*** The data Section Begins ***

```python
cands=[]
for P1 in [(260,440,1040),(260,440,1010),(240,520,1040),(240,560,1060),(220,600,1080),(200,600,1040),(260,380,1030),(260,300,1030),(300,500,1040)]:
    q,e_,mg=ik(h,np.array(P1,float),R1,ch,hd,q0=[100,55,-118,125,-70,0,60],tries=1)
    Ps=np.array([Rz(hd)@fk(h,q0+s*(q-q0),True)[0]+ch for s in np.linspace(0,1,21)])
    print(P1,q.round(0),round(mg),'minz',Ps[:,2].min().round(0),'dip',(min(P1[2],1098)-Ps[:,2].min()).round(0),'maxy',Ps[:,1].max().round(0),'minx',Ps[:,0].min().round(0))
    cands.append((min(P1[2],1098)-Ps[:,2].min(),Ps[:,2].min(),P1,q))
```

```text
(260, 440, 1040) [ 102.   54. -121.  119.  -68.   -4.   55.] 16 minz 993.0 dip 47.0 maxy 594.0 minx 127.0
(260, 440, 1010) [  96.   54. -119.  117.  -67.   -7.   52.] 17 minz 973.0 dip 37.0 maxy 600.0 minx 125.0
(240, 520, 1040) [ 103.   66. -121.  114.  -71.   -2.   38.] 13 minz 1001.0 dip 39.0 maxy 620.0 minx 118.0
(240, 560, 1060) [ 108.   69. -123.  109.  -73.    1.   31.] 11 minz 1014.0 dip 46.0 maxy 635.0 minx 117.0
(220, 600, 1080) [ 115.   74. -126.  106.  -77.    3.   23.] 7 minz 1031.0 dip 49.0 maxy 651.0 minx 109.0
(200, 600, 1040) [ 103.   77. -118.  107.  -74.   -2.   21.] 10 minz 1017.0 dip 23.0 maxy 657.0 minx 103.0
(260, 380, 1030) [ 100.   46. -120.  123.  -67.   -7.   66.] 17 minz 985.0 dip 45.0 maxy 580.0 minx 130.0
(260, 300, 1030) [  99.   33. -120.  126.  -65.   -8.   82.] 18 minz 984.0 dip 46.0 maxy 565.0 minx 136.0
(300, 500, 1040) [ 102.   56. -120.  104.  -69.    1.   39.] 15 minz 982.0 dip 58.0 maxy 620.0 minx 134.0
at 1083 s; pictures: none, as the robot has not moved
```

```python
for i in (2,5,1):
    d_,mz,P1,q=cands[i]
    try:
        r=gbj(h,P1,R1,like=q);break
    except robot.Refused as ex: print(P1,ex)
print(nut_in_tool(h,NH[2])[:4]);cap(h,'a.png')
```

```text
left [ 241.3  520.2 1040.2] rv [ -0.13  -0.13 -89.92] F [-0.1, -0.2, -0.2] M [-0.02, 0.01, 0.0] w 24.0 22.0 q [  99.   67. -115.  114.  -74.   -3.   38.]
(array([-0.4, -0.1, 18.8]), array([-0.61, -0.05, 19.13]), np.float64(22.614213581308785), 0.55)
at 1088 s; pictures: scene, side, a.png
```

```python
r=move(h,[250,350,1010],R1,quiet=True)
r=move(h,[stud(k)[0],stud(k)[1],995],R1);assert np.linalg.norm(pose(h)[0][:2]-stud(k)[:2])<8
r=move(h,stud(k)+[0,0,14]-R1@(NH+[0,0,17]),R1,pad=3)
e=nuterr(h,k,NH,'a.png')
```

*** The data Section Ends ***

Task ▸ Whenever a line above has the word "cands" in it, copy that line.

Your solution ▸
cands=[]
    cands.append((min(P1[2],1098)-Ps[:,2].min(),Ps[:,2].min(),P1,q))
    d_,mz,P1,q=cands[i]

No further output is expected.